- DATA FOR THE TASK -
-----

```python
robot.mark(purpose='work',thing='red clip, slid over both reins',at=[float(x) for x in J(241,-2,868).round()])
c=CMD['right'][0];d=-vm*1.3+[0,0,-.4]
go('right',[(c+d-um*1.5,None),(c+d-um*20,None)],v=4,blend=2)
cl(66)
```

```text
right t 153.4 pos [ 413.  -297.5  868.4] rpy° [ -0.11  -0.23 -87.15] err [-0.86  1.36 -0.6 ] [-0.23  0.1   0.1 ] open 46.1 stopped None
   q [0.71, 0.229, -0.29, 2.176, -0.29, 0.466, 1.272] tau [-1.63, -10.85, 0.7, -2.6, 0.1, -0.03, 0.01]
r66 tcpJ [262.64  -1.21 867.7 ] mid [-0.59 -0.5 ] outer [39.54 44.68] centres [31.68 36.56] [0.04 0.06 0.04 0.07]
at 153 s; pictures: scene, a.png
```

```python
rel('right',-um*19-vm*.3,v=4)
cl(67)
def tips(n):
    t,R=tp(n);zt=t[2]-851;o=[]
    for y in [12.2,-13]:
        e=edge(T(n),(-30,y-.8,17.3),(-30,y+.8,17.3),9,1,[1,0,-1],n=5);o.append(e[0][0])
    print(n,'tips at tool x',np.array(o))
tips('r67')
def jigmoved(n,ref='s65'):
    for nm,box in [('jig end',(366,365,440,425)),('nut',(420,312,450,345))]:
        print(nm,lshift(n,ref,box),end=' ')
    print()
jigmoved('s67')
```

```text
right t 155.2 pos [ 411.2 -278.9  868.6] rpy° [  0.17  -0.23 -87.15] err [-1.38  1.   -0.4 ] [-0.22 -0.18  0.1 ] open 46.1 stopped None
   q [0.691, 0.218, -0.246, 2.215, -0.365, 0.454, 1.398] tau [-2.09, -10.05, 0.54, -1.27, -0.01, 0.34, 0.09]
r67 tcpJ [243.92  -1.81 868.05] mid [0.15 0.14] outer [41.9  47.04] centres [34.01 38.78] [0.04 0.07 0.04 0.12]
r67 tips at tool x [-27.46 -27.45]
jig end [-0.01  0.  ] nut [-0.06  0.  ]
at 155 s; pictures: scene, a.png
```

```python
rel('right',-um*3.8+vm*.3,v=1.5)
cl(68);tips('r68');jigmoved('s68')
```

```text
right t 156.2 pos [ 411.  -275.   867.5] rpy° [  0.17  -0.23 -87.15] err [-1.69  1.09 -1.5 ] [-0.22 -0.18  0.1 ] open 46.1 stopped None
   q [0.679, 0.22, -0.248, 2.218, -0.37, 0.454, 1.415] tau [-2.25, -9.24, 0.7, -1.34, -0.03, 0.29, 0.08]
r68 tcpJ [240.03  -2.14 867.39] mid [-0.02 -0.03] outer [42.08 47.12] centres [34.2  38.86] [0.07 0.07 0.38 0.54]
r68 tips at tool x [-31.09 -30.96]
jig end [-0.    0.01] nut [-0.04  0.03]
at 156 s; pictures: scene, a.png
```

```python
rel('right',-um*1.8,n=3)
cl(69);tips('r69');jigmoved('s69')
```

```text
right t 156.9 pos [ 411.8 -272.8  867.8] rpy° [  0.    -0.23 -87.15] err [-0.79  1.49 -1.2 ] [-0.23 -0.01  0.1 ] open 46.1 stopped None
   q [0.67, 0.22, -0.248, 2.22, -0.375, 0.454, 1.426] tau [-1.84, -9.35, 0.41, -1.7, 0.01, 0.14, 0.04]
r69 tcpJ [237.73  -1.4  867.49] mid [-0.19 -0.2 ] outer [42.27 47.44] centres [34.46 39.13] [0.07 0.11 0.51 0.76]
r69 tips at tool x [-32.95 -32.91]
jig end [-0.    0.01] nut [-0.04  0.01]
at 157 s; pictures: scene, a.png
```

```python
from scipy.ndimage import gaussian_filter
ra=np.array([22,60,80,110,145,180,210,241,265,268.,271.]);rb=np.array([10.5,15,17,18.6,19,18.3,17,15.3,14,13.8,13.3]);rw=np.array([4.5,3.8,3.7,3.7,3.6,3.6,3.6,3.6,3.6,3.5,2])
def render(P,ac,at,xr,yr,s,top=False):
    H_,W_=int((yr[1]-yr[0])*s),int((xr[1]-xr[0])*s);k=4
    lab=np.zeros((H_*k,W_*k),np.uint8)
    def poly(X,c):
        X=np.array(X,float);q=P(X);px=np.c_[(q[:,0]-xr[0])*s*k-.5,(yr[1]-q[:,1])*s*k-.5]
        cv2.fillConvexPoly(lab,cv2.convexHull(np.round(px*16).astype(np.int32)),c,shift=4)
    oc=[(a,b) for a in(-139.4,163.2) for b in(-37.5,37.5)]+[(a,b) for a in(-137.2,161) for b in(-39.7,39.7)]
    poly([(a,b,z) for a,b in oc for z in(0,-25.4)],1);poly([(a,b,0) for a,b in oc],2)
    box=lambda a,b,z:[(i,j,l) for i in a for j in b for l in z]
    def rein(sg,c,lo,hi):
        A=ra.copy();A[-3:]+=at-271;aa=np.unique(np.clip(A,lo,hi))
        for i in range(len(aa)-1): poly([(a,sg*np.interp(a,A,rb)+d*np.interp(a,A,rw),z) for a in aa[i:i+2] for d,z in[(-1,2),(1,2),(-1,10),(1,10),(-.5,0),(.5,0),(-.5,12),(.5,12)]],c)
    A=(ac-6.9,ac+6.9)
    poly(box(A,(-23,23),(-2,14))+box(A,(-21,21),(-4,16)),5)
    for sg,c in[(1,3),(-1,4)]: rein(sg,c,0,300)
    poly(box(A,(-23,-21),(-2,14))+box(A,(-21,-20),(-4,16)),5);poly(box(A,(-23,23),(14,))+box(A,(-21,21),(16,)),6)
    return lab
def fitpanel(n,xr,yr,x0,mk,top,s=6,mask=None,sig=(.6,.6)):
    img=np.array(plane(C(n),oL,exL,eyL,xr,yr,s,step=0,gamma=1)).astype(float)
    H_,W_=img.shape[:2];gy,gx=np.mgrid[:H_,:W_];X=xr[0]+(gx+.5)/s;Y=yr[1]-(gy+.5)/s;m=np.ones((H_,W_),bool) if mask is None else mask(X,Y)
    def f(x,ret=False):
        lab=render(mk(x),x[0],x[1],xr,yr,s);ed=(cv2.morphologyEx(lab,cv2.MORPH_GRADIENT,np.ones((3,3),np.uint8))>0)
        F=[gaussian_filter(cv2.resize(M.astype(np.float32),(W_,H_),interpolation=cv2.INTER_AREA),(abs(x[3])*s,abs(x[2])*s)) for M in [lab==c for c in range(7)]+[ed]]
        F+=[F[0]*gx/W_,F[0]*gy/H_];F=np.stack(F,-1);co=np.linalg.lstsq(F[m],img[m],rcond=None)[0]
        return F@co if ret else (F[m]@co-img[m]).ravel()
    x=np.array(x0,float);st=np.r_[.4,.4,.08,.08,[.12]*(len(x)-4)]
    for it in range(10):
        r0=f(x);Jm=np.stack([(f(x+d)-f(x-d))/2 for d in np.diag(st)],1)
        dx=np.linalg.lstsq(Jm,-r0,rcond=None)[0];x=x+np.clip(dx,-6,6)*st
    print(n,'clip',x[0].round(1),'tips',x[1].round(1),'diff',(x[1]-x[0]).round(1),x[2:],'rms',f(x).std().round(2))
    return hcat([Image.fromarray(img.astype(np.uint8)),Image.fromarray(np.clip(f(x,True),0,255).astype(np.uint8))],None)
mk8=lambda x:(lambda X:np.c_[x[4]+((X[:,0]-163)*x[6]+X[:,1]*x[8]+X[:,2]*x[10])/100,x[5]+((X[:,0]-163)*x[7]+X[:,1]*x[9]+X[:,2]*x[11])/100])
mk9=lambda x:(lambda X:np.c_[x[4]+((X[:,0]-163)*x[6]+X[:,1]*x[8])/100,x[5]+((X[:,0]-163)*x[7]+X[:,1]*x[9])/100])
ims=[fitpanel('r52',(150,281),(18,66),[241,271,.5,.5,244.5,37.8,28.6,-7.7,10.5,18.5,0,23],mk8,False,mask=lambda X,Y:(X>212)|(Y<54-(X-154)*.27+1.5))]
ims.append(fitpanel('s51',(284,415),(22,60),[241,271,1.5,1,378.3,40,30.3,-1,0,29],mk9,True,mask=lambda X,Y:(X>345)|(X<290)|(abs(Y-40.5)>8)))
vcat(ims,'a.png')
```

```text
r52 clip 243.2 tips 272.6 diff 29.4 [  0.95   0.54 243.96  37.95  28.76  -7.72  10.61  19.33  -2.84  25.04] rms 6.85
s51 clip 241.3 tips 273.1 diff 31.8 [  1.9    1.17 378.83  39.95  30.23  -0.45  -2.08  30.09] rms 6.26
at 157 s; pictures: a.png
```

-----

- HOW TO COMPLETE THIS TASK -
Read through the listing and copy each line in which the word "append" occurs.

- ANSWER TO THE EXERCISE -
        e=edge(T(n),(-30,y-.8,17.3),(-30,y+.8,17.3),9,1,[1,0,-1],n=5);o.append(e[0][0])
ims.append(fitpanel('s51',(284,415),(22,60),[241,271,1.5,1,378.3,40,30.3,-1,0,29],mk9,True,mask=lambda X,Y:(X>345)|(X<290)|(abs(Y-40.5)>8)))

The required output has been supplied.